The long and short of building your brand through media strikes a balance between long-term brand building and short-term sales activation. There is a lot of proof in the marketing world that half your marketing efforts should focus on brand building and the other half on transactions. We are seeing too many brands go for the short-term sale, without establishing the brand.
How marketers need to work the long and short work together to build your brand.
I like to use brand-building anthemic advertising to establish the brand positioning, to create an emotional connections with your target audience, to strengthen brand identity, and foster consumer loyalty.

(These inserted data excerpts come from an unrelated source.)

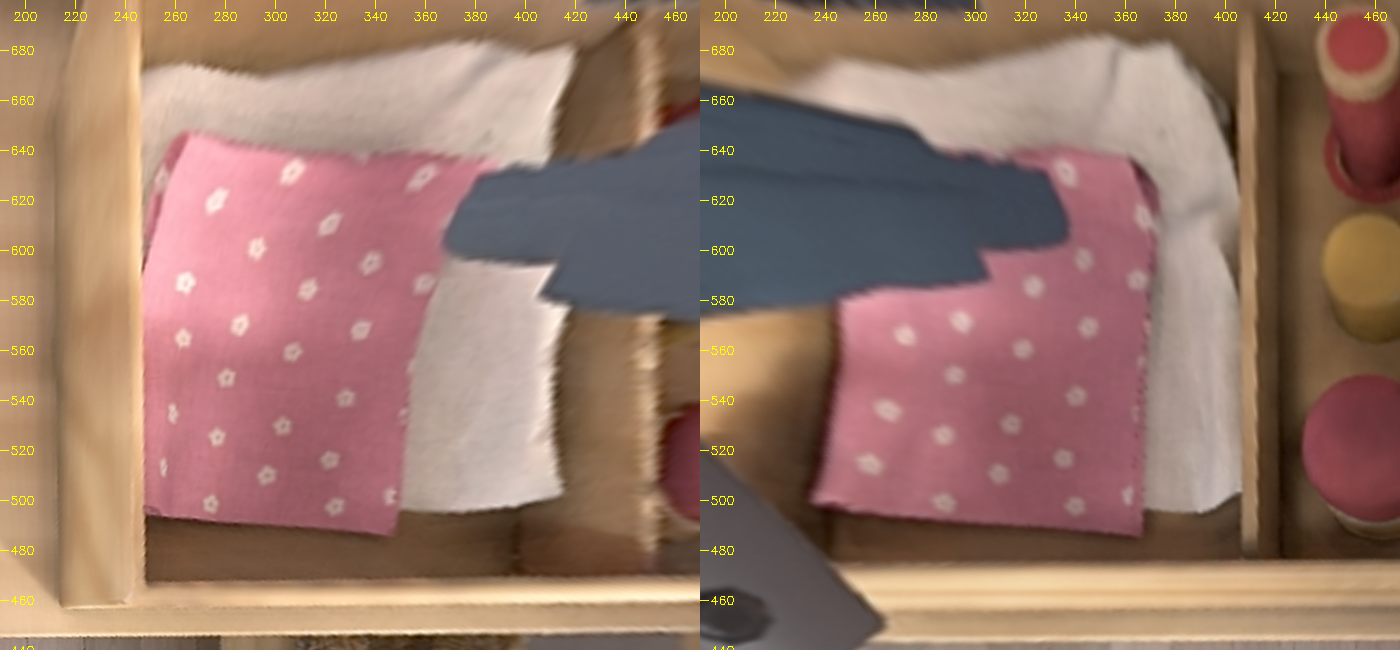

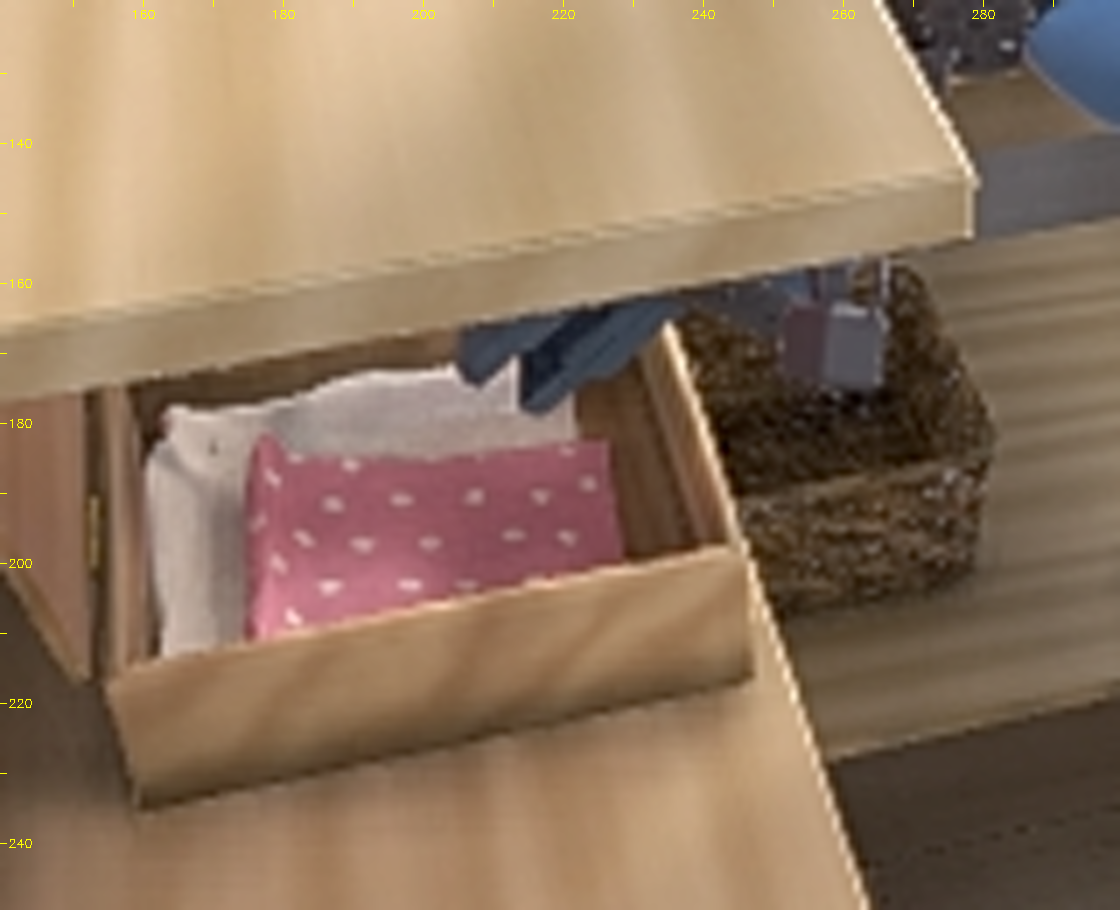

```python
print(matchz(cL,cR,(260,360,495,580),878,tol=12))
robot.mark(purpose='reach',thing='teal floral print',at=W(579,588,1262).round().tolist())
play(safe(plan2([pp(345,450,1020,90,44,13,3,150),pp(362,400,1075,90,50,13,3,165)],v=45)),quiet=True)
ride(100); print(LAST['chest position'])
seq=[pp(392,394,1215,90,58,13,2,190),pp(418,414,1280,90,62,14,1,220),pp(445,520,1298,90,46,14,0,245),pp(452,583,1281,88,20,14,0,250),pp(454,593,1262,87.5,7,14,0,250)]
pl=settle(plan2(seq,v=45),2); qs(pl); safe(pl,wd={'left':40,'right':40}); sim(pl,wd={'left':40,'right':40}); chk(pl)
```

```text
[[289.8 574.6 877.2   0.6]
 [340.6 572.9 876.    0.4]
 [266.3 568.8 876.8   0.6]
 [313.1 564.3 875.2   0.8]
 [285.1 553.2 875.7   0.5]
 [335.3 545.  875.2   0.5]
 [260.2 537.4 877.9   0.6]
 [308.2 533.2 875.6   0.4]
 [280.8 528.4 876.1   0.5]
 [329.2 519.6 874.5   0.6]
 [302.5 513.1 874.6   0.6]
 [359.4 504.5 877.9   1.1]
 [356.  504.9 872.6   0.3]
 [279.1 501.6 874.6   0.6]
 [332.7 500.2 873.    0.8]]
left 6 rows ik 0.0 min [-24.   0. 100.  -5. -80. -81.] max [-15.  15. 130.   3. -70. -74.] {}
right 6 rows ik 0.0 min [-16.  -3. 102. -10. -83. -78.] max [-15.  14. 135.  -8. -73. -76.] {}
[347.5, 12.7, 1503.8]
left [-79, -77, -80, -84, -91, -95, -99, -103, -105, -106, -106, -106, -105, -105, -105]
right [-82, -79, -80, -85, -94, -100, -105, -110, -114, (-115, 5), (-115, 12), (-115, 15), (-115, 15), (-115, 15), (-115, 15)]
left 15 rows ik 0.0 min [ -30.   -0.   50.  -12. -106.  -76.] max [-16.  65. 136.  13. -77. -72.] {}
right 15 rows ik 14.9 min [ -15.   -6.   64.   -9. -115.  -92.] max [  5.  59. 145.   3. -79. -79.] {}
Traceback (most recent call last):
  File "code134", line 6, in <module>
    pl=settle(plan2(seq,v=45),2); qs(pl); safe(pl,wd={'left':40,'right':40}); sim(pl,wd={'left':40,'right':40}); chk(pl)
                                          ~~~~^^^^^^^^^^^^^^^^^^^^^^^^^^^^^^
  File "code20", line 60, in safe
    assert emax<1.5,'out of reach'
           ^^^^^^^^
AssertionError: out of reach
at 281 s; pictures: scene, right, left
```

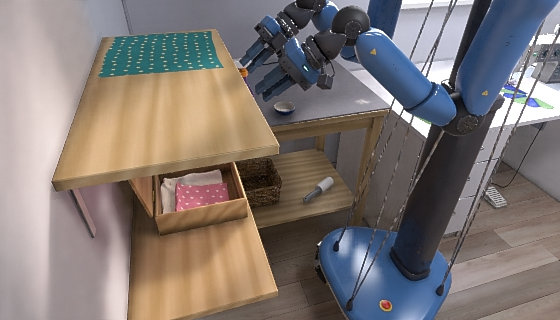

Brand-building establishes a sustainable competitive advantage and brand love, which translates to increased sales growth, market share, and profitability over time.
Short-term transactional advertising pushes for immediate results, such as boosting sales, increasing website traffic, or generating leads. These campaigns often leverage desires and impulses, promotions, discounts, or limited-time offers to create a sense of urgency and drive quick consumer actions.

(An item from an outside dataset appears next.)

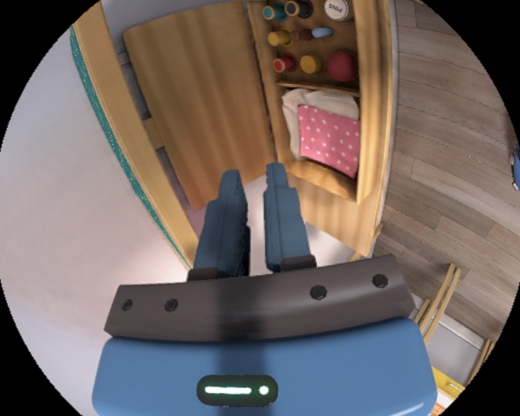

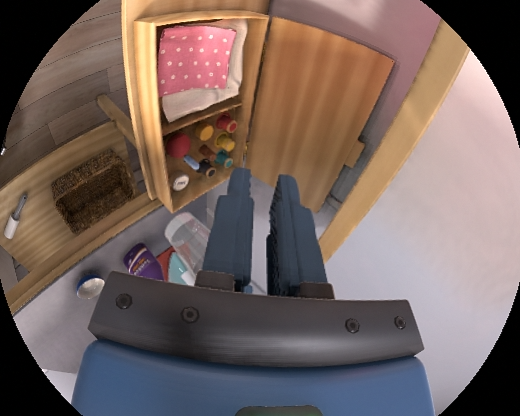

While short-term advertising can yield immediate returns, over-reliance on this approach can harm brand equity and long-term growth. If all you do is say “buy me now” consumers will not know why they should ever buy you.
Brands must skillfully balance their advertising strategies to ensure both short-term gains and long-term success. By aligning brand-building efforts at the beginning of the consumer journey and employing transactional advertising to close the sale, brands can create a cohesive experience for their audience.
Moreover, using personalized messaging to engage loyal brand fans helps establish brand rituals, fostering a deeper and more enduring connection with consumers to drive a foundation for lasting brand power and affinity.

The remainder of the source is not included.